The Ideal Gas Equation
Summary:
This class introduces the Ideal Gas Equation, derived from Boyle-Mariotte’s, Charles’, and Gay-Lussac’s laws, and grounded in the Kinetic Theory of Gases under idealized assumptions, such as non-interacting particles and elastic collisions. It also discusses its limitations under extreme conditions, such as relativistic or quantum gases, highlighting its importance in thermodynamics and its application to various physical systems.
Learning Objectives:
At the end of this class, students will be able to:
- Understand the Ideal Gas Equation and its formulation based on Boyle-Mariotte’s, Charles’, and Gay-Lussac’s laws.
- Identify the fundamental relationships between pressure, volume, and temperature in ideal gases.
TABLE OF CONTENTS:
Empirical Formulation of the Ideal Gas
Comments on the Ideal Gas Law
Limitations of the Ideal Gas Model
Empirical Formulation of the Ideal Gas
Experiments conducted on gases show a relationship between the pressure P of a gas contained in a volume V and its temperature T. For example, if the temperature remains constant, it is observed that:
P \propto \dfrac{1}{V}
This result is known as Boyle-Mariotte’s Law. On the other hand, if we work at constant pressure, the following holds:
V \propto T
where T is the temperature measured in Kelvin.

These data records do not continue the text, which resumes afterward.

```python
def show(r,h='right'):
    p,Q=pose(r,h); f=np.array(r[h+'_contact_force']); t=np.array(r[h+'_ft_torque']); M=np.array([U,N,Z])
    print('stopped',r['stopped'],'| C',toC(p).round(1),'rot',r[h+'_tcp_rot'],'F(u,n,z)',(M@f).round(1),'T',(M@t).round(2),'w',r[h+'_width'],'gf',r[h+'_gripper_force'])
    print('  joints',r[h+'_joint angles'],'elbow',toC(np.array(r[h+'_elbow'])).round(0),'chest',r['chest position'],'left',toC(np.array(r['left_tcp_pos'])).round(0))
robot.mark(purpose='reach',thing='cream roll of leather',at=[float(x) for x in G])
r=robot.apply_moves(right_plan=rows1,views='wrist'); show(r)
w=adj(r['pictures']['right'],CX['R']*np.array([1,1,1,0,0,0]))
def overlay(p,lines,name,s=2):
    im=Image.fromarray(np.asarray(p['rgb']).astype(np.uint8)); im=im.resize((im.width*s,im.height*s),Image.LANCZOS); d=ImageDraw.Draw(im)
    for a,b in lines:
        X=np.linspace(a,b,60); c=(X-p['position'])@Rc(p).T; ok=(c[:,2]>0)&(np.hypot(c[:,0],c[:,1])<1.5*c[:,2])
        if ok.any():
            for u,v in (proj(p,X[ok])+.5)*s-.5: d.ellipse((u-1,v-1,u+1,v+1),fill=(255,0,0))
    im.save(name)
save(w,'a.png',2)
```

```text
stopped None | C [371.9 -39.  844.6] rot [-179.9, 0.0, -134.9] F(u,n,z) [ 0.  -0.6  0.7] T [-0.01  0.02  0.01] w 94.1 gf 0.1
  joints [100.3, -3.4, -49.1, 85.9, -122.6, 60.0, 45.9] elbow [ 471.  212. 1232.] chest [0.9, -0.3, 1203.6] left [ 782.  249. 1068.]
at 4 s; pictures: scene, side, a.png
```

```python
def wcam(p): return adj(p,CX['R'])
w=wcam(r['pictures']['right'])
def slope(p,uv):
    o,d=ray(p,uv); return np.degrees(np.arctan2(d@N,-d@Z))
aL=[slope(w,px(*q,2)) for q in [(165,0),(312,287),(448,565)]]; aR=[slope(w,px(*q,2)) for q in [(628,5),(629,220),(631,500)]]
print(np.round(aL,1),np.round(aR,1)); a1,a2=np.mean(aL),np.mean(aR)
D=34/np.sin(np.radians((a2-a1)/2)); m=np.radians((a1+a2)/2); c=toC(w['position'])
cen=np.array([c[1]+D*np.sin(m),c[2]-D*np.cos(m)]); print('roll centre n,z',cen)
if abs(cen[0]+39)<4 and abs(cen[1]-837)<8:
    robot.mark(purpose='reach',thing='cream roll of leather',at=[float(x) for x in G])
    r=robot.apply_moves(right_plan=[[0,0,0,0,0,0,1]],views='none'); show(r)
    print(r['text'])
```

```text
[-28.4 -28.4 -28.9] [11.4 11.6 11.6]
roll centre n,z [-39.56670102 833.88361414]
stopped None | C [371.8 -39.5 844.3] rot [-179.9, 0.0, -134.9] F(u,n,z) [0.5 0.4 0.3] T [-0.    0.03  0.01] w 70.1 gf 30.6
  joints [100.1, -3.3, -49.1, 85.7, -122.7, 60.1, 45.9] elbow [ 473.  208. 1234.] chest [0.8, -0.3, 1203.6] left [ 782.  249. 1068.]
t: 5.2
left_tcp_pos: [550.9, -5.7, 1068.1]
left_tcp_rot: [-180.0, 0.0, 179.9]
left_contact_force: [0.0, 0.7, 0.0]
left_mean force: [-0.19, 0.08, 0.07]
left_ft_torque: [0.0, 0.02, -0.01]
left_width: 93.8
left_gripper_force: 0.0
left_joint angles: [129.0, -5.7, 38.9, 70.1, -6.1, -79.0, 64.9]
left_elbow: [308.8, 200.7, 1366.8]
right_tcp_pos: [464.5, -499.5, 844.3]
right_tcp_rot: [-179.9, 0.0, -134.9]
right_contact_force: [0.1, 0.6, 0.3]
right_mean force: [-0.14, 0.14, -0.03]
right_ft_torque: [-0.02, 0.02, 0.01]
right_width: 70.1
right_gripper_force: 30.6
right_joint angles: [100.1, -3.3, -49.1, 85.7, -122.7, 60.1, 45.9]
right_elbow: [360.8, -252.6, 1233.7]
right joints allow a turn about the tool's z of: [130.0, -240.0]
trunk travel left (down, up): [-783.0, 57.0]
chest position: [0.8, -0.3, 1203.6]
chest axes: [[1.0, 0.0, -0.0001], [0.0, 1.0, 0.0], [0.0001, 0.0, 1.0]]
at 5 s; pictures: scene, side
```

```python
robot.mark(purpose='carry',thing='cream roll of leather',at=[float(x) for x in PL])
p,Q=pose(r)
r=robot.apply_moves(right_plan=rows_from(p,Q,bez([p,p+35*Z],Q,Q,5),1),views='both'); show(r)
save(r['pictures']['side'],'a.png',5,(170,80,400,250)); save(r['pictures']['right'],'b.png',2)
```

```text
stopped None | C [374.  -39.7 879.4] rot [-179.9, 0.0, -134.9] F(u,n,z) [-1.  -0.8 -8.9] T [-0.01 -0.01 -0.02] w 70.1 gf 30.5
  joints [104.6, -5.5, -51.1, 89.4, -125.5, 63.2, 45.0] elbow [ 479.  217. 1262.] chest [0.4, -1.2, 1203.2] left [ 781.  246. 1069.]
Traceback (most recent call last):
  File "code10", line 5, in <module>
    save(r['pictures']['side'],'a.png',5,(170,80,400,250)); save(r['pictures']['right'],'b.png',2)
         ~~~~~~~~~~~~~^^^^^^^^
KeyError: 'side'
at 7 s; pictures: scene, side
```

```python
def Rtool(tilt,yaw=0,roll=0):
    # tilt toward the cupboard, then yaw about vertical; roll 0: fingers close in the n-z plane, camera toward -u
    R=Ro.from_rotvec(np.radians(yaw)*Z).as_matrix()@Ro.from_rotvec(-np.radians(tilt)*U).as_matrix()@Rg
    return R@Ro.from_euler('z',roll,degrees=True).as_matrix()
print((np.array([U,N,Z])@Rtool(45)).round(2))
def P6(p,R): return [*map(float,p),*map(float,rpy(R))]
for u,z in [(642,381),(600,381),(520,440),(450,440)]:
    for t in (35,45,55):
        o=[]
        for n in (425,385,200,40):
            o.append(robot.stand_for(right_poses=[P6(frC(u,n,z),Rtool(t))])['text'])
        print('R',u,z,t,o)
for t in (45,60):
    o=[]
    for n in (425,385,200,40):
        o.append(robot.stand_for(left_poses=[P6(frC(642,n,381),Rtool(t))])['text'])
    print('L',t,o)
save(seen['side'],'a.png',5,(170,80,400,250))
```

This is known as Charles’ Law. Additionally, if we keep the volume constant, the relationship:
P \propto T
is verified. This is called Gay-Lussac’s Law. These three laws can be combined into a single expression, yielding:
PV \propto T
If we consider a gas composed of N particles, the resulting equation is:
\boxed{PV = Nk_B T}
where k_B = 1.3807 \cdot 10^{-23} \, [J \cdot K^{-1}] is the Boltzmann Constant. This formula is related to the famous equation PV = nRT, mnemonically remembered as “Pancho Villa Never Failed Thermodynamics,” where R = 8.314472 \, [J/(mol \cdot K)] is the universal ideal gas constant, and n represents the number of moles.
Comments on the Ideal Gas Law
Although this law was initially presented from an empirical perspective, it can also be derived from first principles through the Kinetic Theory of Gases. In this theory, the gas is modeled as a collection of tiny particles colliding with each other and the container walls. The term “ideal” arises because it relies on certain assumptions:
- No attractive or repulsive forces at a distance exist between the particles (such as electromagnetic forces).
- The particles are assumed to be point-like, with negligible size and spherical shape.
- Collisions between particles and between particles and the container walls are perfectly elastic.
These idealizations are not strictly met in reality, but they simplify calculations and yield useful results that describe gas behavior over a broad range of conditions.
Moreover, the Ideal Gas Equation serves as the foundation of Classical Thermodynamics. Its relevance spans from astrophysics to atmospheric physics and engine analysis, whose study drove the development of thermodynamics. Therefore, the Ideal Gas Equation is fundamental and worth remembering.
It is important to mention that thermodynamics also applies to non-gaseous systems, such as strings, bubbles, or magnets.
Limitations of the Ideal Gas Model
It is necessary to recognize that the Ideal Gas Law has limitations, as it does not adequately describe all gases under all conditions. For example, when gas particles are relativistic (moving at speeds close to the speed of light) or when quantum effects are relevant, the model is no longer valid. It also fails at very low temperatures and high densities, where particles begin to interact significantly, as in liquids and solids.
In these situations, more advanced models, such as quantum gas models or more complex equations of state, must be used.